Bugged.

The other day I went into one of those giant hardware stores to get some light bulbs. I was also trying to get in at least ten-thousand steps for the day and I once walked more than two and a half miles through one of those stores—not on purpose; I was trying to find someone who could get something off a high shelf, but that’s another story.

I always go through the garden section because I like to look at the plants and I noticed they had several varieties of carnivorous plants for sale in plastic boxes. Actually they had several varieties of dead carnivorous plants.

From the information on the side of the boxes it seems to be a pretty cool company, although I haven’t been able to find much about them online. The “Women owned” part intrigued me and made me think it’s a company that deserves some support. When I had a carnivorous plant collection most of the growers I knew–I’d guess around three-fourths–were men. But there were some things about the plants that bugged me.

First of all August is a terrible time of year to buy a Venus flytrap or any species of North American pitcher plant, which I think is what they were selling based on the pictures on the sides of the boxes. These plants go dormant in the winter so they should be planted and given a chance to acclimate in the spring so they have a nice long growing season. The “Never below 40°” is just flat out wrong for North American carnivorous plants. They shouldn’t be subjected to a hard freeze, although some North American pitcher plants to grow as far north as Canada, but they do need at least a light frost to go fully dormant. Tropical carnivorous plants, which are mostly easier to grow, need to be kept warm all the time because, well, you know–they’re tropical, although some of them don’t mind cooler weather.

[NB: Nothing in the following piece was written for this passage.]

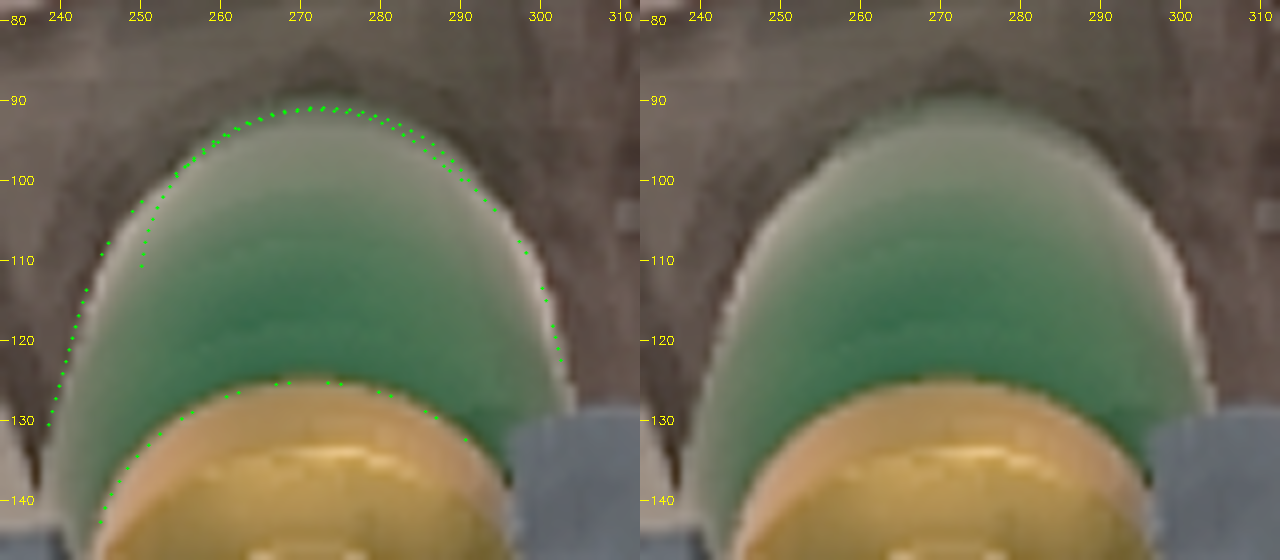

The plants in the boxes had also been dead for so long I really couldn’t tell what they were but one picture shows what looks like a cobra lily or California pitcher plant, or Darlingtonia californica if you want to get scientific about it. It’s a cool looking plant but it’s also not one for a casual grower. It’s not one even most experienced growers want. It’s got very special needs and, while I have heard of people trying to grow it at home, the only way they could do it was to rig up a cooler and a pump to provide it the cold running water it likes to have running over its roots all the time.

Carnivorous plants are fun to grow and there are plenty of varieties that are easy to grow which is why I hate to see dead or dying plants in lousy packaging stuck in the back of a garden center where they won’t get any attention or, worse, will get picked up by someone who doesn’t know any better. I feel like the plants deserve better and I feel like this company that’s selling them deserves better too.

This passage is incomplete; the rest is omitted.